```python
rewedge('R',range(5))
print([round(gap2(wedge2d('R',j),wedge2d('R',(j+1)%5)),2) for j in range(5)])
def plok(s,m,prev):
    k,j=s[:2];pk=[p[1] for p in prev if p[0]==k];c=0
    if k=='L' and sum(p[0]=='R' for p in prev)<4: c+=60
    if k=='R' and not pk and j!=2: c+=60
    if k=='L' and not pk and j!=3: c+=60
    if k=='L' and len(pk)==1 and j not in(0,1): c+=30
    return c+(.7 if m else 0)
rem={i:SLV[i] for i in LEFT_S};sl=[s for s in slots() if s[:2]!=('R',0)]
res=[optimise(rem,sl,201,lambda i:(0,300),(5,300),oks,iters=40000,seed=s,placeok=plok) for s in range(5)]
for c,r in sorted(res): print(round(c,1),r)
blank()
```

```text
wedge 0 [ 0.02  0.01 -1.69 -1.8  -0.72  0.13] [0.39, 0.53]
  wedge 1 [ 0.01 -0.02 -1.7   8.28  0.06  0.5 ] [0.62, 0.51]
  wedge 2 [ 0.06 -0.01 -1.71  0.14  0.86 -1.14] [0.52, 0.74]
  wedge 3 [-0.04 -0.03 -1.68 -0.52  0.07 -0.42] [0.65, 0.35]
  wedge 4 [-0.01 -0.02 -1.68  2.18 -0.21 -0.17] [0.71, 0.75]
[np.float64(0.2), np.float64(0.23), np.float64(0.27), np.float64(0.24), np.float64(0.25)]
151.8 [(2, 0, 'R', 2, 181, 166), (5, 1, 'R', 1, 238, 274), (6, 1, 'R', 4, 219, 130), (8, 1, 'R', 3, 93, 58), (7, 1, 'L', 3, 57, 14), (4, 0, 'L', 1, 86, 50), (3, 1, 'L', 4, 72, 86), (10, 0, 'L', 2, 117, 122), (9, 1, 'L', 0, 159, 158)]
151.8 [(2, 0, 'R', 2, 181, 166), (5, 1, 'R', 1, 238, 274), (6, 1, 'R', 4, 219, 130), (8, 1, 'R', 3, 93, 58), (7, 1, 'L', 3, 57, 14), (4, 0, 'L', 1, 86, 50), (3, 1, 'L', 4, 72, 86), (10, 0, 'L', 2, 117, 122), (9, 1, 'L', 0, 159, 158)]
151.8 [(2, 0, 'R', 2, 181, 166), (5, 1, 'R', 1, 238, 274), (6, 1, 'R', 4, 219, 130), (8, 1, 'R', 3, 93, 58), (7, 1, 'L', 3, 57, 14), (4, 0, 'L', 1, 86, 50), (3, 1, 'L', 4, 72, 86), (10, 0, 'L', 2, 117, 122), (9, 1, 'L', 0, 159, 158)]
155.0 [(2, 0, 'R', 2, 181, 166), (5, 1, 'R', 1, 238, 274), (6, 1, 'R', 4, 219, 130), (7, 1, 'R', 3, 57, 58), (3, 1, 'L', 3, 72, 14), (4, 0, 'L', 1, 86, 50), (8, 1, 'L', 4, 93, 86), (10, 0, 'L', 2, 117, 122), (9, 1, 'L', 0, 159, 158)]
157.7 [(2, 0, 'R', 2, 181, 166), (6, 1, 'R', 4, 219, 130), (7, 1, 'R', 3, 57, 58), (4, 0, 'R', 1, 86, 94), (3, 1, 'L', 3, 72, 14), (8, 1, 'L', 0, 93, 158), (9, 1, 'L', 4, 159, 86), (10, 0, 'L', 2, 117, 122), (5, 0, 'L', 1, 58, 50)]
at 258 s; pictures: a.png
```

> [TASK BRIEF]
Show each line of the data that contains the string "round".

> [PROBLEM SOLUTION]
print([round(gap2(wedge2d('R',j),wedge2d('R',(j+1)%5)),2) for j in range(5)])
for c,r in sorted(res): print(round(c,1),r)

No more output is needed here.